Moreover, the iPFS rate at 10 years was 4.3 percent (95 percent CI, 0‒12.7) in arm A, 7.7 percent (95 percent CI, 0‒17.9) in arm B, and 20 percent (95 percent CI, 3.9‒35.7) in arm C.
Tumour fraction
At baseline, Di Giacomo and her team stratified patients according to the median values of tumour fraction (n=57; median 0.022) and of T-meth Score (n=53; median 0.096). They observed a significantly higher median OS among patients with tumour fraction (22.3 vs 8.2 months; p=0.033) and T-meth Score (26.3 vs 7.9 months; p=0.002) below the median values.

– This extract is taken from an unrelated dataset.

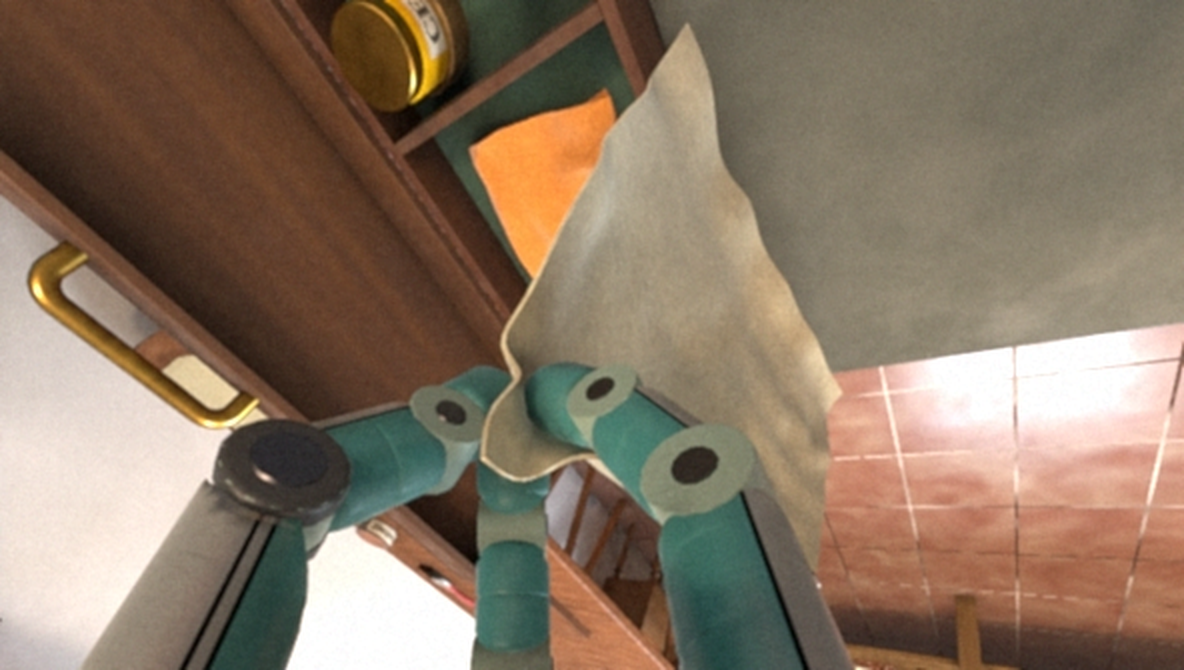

Notably, patients with low tumour fraction and T-meth Score were “enriched” at baseline in those treated with ipilimumab plus nivolumab. Patients with an OS above the median (26.3 months for tumour fraction and 24.0 months for T-meth Score) were found to have a reduction in tumour fraction (n=29) and T-meth Score (n=24) at week 12.
“Plasma-derived TF and T-meth Score may predict long-term survival of melanoma patients with asymptomatic brain metastases treated with ipilimumab plus nivolumab,” Di Giacomo said.